Эта обязанность была мне не особенно приятна, так как иногда я бывал в большом затруднении, когда приходилось сильно ограничивать число приглашаемых на маленькие и более интимные балы. На лестнице у себя я застал целую вереницу просителей, дожидавшихся меня, а на письменном столе массу записок. Таким образом, я сразу попал в водоворот.
Вечером обедал, как обычно, у их высочеств, после обеда играл в винт с великим князем. На другой день было воскресенье, утром была обедня, днем я ездил в гимназию Фишер навестить свою опекаемую Марицу Михалкову, обедал у старика Михалкова. Вечером у великого князя был первый бал в этом сезоне. Говорили, что было очень оживленно, но мне так не показалось, так как я был вял и дирижировал без увлечения. 1-ю кадриль я танцевал с графиней Менгден, 2-ю – с дочерью попечительницы Иверской общины Ивановой-Луцевиной, 3-ю – с Л. Г. Щукиной и мазурку – с княгиней Юсуповой. На другой день пришлось заниматься делами опеки с управляющим московской конторой[506].[507]
12-го в Большом театре, в бенефисе Хохлова, шел «Евгений Онегин». Я поехал на два акта. Овации были без конца.
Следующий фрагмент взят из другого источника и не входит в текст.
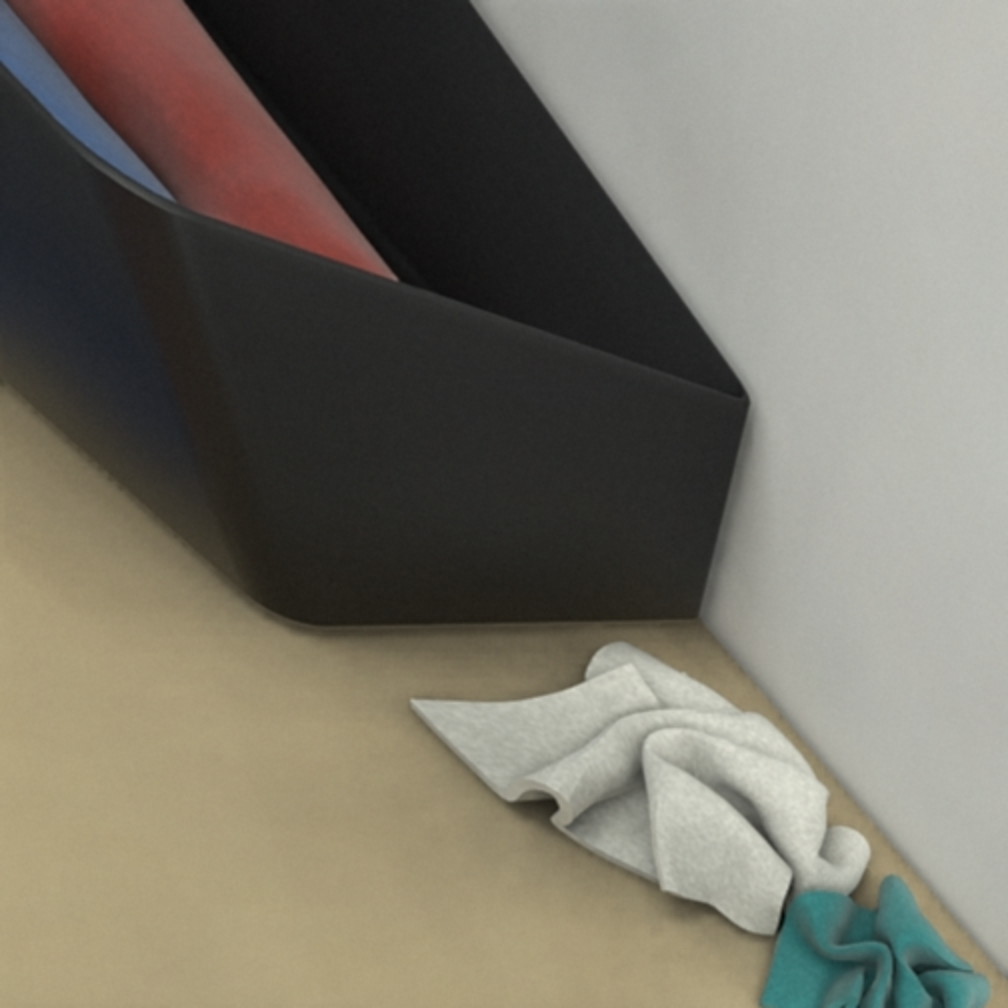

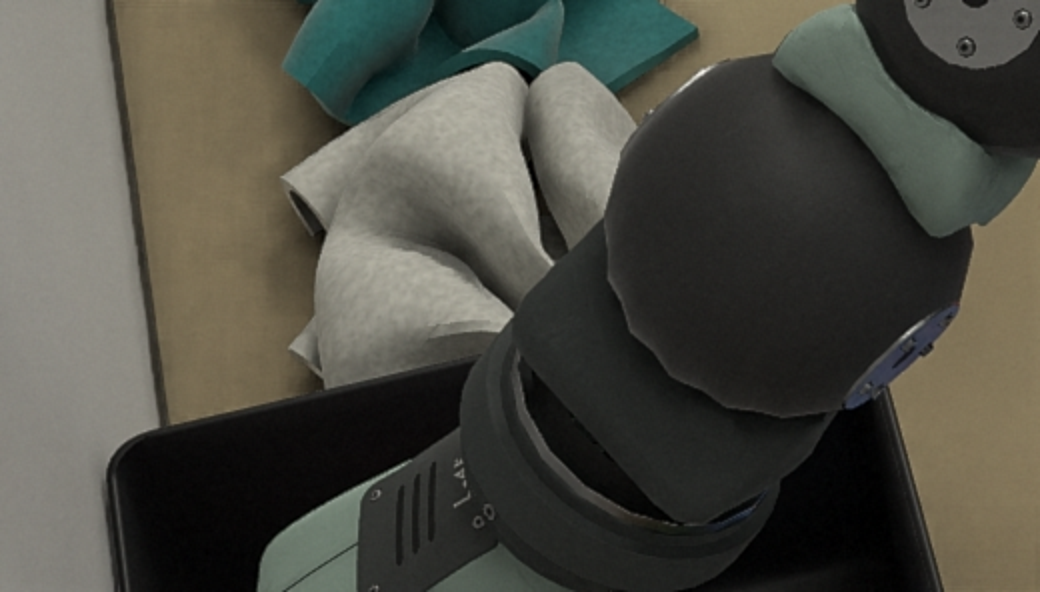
Когда Хохлов – любимец московской публики – появился на сцене, то он долго не мог начать петь, гул от аплодисментов стоял в зале и не прерывался в течение, пожалуй, пяти минут. Он получил массу подарков. По окончании спектакля аплодисменты не прекращались даже после того, как погасили огни. У выходного подъезда группа поклонников его ожидала и, подхватив на руки, донесла до кареты. 23-го января я сопровождал великого князя на свадьбу дочери графа Сергея Дмитриевича Шереметева, прелестной Марии Сергеевны с графом Гудовичем, петербургским уездным предводителем дворянства. Свадьба происходила в церкви Шереметевского странноприимного дома на Сухаревской площади. Было очень торжественно, невеста была очаровательна.
Вечером у великого князя был второй бал сезона, я был в ударе, и потому мне казалось, что все веселились и танцевали от души. Бал продолжался до 4-го часа, после чего я еще посидел с великим князем, пока он ужинал. Во время бала он никогда не садился ужинать, а как хозяин обходил все столы, наблюдая, чтобы везде все было одинаково хорошо подано. Присаживался он при этом то к одному, то к другому столу.
Придя к себе, я только тогда почувствовал, как я устал. 25-го был большой обед у Щукиных, 26-го – у Морозовых, а 27-го в Москву приехала принцесса Александра Гогенлоэ-Лаутенбург со своим мужем принцем Гогенлоэ.
Они провели в Москве три дня; были на дворянском балу и 29-го уехали обратно в Петербург. С ними уехали и их высочества до 10-го февраля.